Whenever I visit Bach, I beg him to let me flick through his Playboy again. Forgive me God but I love to linger on the silky, butterscotch skin, the pink nipples, and the veil of hair hiding the forbidden, yearned-for, magic thing. I know guilt will gnaw at me afterwards. I know I will need to kneel in the cold, hard pews of St George’s before I sip the blood of Jesus again, as the blood of Jesus may kill you just like oleander if you are in sin. I know I will not look my mother in the eyes when she serves me my supper. Though I know all this, I still flick through the Playboy, my heart thudding, knowing the magazine is banned and that you can be caned if the police catch you, knowing Jesus-on-the-cross bends his head in shame.
Afterwards the images stay in my mind. A kaleidoscope of nipples and bellybuttons and parted lips. I whittle away the guilt by hurting myself. I skin my fists against the wall. I run barefoot through the orchards and vineyards (so stones and duwweltjies sting my feet), and dive deep down into the dam at night (when my fear of being sucked down into the murk is strongest). Before I go to bed, I kneel and pray to God: Dear God, save me from the women who come to me in my dreams.
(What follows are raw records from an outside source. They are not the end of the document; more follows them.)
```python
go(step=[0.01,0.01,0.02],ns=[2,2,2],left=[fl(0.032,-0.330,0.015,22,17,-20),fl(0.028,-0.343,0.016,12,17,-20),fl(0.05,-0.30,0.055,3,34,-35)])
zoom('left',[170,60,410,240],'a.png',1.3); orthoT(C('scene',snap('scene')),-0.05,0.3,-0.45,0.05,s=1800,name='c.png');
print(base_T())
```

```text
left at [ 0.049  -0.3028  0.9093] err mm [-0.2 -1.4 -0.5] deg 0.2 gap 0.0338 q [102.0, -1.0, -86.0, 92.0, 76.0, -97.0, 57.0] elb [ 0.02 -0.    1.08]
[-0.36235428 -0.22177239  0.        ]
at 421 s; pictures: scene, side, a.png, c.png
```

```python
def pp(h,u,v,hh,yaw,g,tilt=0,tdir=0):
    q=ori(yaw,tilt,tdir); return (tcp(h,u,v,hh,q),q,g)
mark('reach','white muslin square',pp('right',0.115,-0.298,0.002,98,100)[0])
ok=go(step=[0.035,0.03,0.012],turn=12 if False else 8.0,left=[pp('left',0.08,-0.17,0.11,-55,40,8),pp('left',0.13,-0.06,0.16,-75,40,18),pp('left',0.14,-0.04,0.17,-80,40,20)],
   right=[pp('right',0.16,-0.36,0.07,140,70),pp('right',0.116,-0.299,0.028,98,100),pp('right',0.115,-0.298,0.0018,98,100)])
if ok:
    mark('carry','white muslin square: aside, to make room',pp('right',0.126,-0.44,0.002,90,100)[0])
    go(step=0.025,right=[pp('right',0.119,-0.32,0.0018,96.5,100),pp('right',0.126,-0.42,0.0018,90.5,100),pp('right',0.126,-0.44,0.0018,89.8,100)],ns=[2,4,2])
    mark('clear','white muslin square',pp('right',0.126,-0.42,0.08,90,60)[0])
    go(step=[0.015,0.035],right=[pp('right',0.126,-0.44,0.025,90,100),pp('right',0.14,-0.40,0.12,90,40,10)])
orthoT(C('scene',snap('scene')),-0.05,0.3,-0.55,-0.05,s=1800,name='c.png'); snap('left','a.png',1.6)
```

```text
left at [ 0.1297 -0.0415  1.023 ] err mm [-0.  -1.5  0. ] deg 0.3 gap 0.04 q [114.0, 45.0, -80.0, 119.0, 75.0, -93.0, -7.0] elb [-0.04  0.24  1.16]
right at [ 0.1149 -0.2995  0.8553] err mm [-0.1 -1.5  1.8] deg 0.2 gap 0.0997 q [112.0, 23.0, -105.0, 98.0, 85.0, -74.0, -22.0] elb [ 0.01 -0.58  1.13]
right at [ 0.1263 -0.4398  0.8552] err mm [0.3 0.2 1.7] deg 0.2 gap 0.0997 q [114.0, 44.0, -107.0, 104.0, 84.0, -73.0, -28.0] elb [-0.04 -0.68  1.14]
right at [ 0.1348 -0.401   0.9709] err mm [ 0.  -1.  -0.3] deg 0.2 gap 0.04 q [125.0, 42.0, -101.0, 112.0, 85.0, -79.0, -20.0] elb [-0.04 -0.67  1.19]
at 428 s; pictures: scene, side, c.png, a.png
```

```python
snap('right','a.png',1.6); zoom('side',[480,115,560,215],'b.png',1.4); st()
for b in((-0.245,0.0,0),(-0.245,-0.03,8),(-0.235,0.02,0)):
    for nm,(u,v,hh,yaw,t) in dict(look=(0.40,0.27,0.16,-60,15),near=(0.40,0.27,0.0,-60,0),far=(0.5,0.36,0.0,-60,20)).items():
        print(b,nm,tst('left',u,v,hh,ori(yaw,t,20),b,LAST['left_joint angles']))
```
But still they come. They come naked, like Botticelli’s Venus, and they beg me to do things to them. They beg me to tip Peel’s honey into their bellybuttons and lick it out. They beg me to drip a drop of the blood of a pigeon on their forehead. They beg me to sniff at their bottoms, as if I am a dog. But when I want to peck at their hips, they titter at my puny, puppy cock.